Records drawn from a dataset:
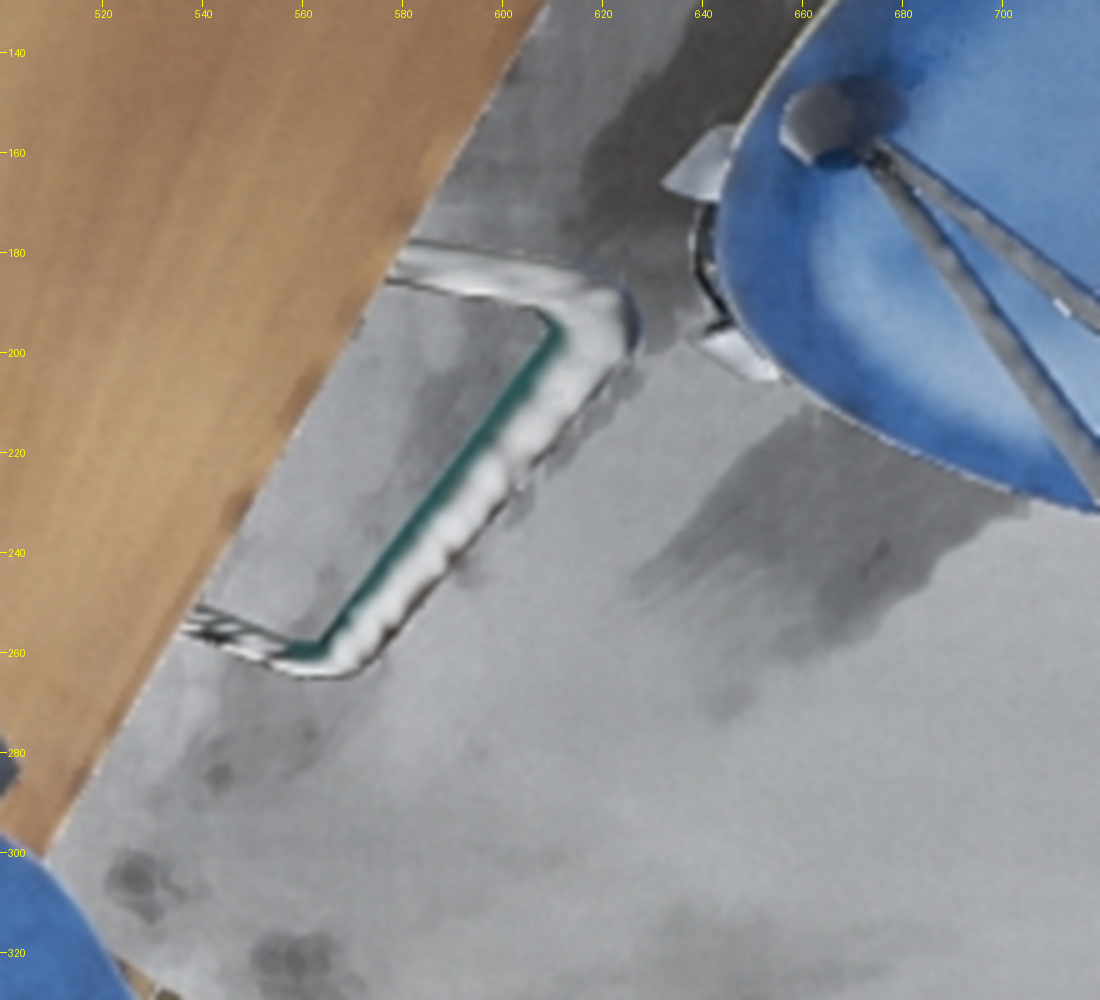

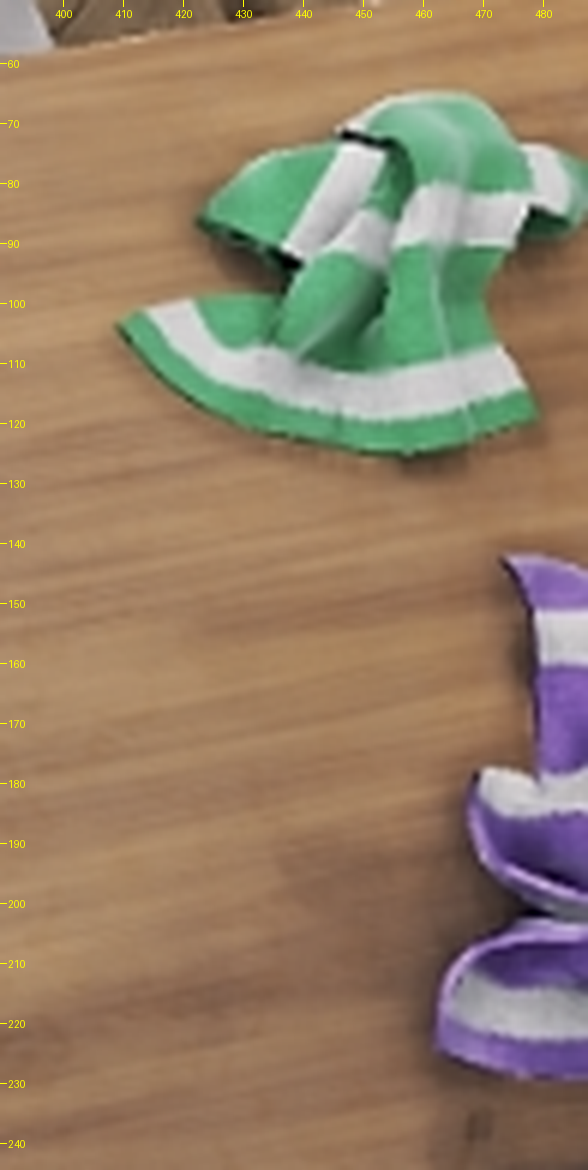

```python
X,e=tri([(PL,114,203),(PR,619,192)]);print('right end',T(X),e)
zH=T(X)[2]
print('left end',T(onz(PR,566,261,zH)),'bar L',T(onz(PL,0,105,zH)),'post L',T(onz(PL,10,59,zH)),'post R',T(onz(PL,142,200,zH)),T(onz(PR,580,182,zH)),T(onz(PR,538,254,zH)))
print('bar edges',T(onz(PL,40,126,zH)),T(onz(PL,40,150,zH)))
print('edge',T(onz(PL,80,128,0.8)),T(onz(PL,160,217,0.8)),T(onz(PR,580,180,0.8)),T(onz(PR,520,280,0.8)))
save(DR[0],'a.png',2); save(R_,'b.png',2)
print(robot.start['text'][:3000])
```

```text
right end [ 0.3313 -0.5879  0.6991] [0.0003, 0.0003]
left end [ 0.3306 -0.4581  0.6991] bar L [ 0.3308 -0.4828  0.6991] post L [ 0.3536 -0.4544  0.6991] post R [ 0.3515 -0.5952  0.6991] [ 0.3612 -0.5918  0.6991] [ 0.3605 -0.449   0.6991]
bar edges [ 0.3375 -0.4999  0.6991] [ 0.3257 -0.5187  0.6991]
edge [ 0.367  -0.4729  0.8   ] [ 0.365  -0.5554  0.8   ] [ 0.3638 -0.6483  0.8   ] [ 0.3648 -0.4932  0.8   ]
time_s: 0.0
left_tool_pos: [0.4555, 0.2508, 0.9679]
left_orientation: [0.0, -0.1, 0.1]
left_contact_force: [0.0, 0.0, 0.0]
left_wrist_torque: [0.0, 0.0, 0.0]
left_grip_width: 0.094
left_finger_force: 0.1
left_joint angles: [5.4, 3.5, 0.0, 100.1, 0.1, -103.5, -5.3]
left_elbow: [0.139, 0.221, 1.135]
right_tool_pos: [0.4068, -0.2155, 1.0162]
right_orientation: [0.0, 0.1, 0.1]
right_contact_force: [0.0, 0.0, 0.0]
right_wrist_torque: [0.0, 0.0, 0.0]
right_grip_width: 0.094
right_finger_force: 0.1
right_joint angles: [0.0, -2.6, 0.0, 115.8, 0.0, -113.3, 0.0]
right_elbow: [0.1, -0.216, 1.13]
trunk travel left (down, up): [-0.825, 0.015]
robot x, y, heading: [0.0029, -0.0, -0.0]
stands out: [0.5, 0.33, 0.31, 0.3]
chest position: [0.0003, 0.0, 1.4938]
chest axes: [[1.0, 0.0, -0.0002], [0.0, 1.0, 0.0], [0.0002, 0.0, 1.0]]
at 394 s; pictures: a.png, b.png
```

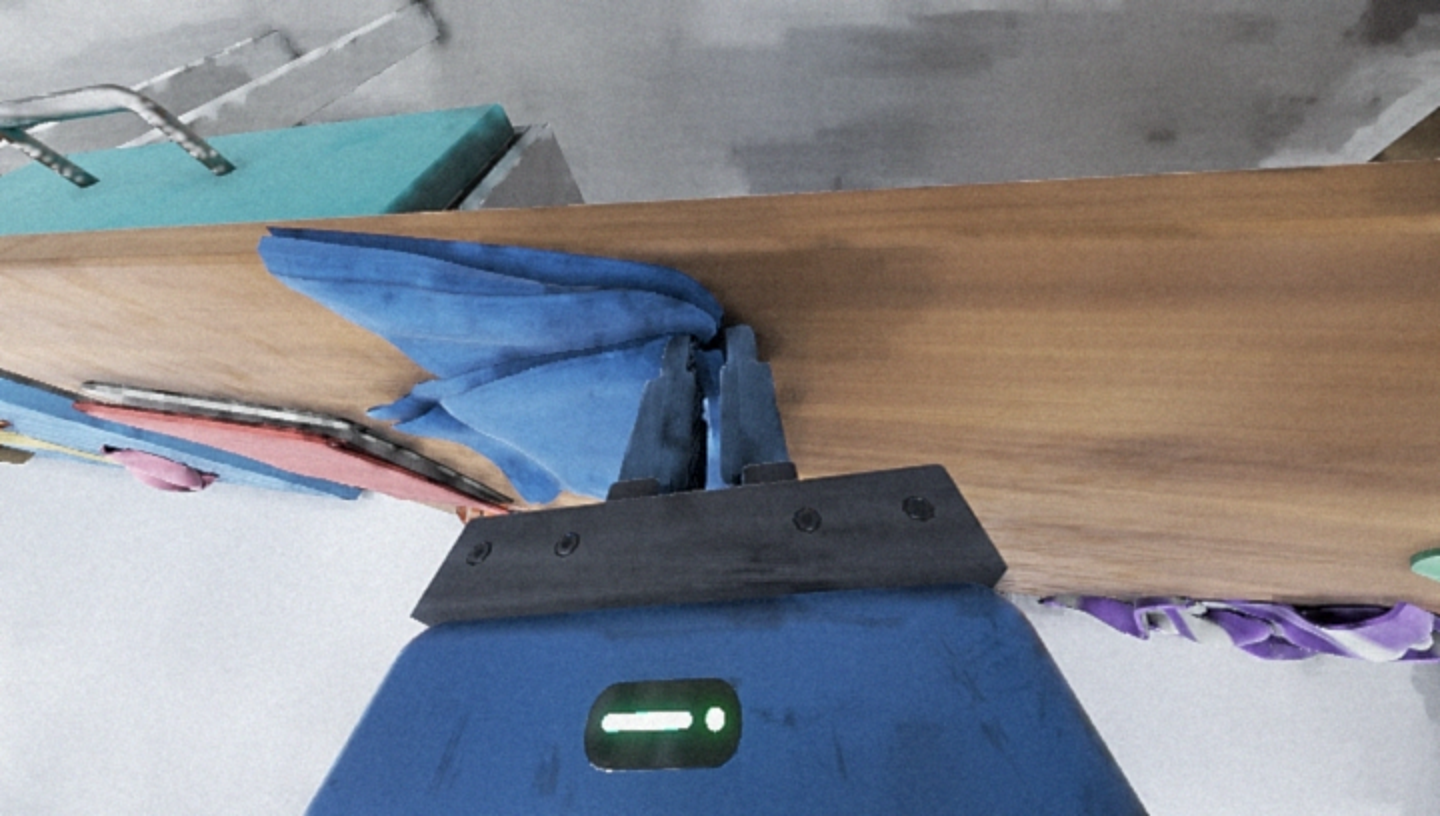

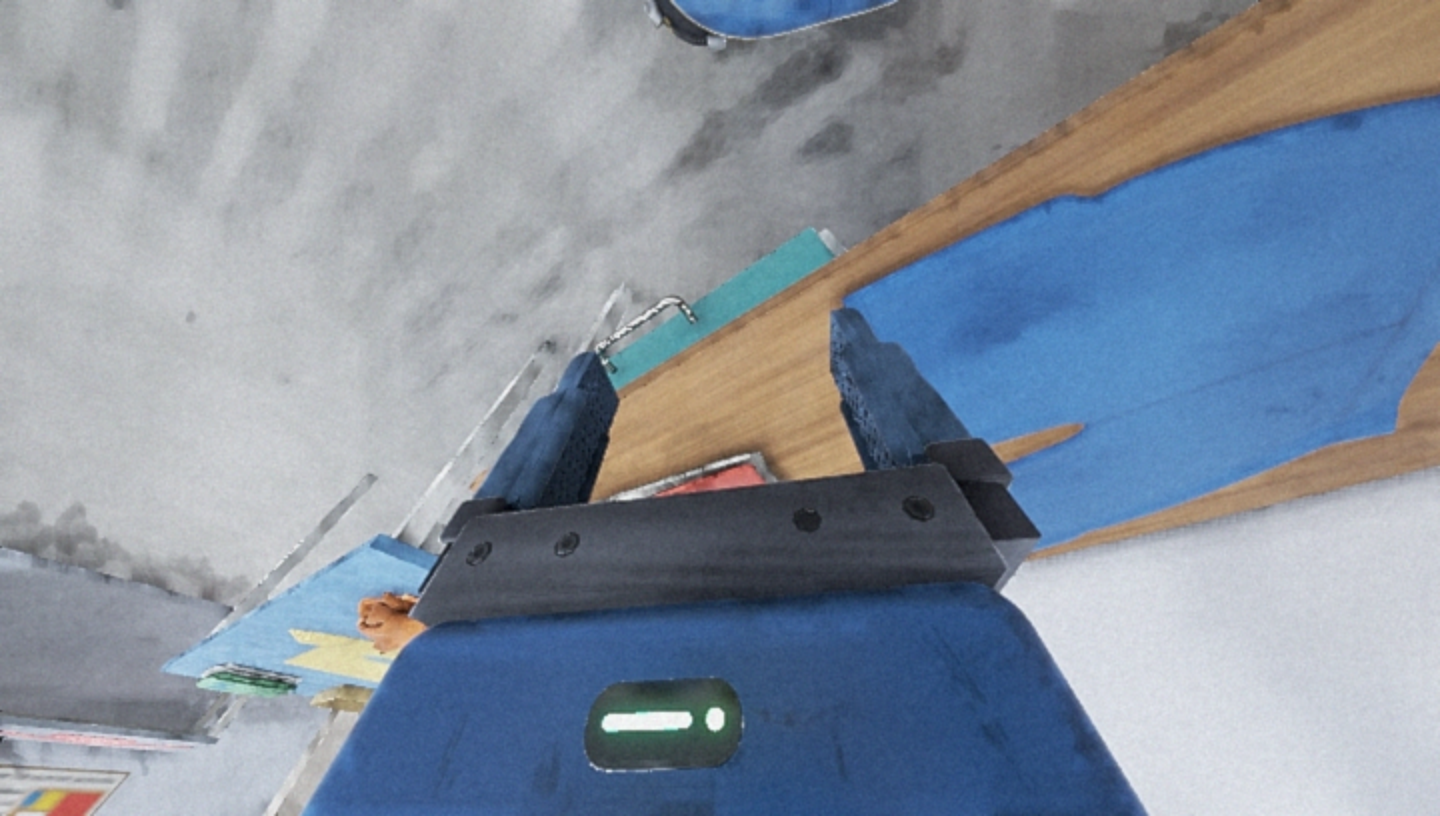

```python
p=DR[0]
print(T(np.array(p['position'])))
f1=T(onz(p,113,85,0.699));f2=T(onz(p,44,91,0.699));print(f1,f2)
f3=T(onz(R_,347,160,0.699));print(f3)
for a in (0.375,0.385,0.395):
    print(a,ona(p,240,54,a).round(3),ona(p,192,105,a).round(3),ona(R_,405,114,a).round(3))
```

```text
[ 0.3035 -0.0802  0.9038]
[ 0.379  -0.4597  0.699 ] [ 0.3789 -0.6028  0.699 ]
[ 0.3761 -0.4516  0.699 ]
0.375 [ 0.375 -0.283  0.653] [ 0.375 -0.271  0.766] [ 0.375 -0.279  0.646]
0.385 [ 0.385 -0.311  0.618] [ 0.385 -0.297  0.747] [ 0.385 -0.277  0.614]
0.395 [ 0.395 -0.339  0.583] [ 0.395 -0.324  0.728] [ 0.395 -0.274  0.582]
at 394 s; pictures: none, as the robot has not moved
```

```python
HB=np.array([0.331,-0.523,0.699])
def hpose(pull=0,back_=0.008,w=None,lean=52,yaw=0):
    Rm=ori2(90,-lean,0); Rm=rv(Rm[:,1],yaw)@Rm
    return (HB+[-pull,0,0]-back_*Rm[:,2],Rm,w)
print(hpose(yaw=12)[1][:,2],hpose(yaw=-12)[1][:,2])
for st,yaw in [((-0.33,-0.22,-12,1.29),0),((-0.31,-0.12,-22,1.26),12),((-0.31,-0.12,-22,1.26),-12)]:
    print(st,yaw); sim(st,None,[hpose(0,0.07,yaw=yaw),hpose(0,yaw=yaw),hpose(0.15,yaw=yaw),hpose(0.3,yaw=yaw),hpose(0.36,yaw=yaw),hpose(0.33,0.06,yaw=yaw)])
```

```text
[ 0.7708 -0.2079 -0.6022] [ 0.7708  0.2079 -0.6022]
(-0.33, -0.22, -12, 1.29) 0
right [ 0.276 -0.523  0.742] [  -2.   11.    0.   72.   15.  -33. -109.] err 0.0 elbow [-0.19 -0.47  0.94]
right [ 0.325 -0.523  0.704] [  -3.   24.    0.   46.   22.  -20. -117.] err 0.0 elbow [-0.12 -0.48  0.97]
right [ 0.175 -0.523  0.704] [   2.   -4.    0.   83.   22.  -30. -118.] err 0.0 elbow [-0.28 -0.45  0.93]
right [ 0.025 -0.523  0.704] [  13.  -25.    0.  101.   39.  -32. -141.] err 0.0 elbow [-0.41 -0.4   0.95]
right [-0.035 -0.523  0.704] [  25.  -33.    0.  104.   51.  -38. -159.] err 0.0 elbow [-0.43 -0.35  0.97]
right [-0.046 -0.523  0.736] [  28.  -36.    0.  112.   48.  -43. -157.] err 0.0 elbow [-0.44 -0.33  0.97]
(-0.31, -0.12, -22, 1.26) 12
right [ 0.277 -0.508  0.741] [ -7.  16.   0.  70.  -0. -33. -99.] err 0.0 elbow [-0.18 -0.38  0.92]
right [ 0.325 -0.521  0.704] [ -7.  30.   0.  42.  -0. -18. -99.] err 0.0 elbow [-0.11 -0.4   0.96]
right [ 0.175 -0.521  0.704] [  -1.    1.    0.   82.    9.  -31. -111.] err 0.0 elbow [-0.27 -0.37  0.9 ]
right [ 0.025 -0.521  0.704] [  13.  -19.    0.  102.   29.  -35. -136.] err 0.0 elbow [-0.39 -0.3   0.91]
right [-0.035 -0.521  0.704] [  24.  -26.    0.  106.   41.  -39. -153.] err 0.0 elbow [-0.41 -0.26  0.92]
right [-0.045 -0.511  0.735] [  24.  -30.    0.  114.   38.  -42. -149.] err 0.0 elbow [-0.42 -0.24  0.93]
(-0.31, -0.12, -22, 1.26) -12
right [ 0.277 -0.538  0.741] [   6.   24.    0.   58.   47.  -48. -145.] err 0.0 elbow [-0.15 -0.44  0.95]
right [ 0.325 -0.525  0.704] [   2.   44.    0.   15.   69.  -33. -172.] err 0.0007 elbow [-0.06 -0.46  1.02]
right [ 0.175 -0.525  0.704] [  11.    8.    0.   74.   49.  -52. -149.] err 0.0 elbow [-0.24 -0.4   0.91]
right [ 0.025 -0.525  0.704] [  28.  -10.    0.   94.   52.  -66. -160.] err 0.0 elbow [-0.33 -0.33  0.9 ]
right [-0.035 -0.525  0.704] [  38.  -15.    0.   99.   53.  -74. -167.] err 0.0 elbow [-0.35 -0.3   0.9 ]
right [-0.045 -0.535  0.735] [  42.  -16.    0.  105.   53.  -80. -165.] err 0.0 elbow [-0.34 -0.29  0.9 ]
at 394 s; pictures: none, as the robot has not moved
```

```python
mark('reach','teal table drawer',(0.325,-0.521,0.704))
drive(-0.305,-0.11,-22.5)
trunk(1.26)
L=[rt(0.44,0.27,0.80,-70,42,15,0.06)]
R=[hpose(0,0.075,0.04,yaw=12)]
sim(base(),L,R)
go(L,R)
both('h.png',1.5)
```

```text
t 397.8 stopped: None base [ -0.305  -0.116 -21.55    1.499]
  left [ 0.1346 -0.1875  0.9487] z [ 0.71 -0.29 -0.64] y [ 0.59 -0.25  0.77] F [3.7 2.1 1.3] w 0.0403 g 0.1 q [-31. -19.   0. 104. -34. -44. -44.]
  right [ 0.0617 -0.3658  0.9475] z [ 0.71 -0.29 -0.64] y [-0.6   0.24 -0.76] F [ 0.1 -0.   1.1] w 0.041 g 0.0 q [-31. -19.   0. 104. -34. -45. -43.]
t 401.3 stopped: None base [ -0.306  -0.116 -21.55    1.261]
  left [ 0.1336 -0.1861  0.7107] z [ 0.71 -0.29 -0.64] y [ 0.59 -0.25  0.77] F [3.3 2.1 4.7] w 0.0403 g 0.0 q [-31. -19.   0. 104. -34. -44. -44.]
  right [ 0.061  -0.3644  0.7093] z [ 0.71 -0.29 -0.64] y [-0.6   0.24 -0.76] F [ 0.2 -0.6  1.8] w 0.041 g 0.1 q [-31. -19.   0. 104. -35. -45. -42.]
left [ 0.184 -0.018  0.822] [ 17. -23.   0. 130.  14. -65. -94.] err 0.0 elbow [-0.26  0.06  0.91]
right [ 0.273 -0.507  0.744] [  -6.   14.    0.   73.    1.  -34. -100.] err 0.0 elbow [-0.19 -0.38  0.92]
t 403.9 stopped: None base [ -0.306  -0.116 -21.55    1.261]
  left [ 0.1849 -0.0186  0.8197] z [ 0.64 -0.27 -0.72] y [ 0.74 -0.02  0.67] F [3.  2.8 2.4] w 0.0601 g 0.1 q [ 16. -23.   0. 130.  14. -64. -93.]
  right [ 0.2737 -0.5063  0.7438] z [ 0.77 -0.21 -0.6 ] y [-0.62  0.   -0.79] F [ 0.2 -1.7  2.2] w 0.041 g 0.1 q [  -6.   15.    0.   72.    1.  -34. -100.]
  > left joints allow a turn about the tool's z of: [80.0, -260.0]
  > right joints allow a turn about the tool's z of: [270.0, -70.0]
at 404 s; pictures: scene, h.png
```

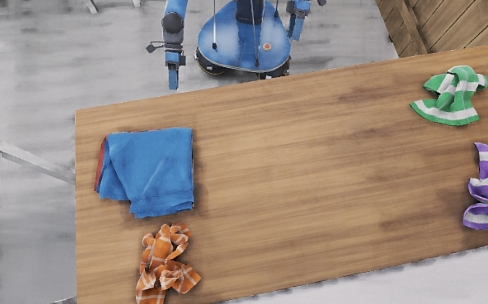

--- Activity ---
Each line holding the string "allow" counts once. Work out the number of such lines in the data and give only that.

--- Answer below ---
2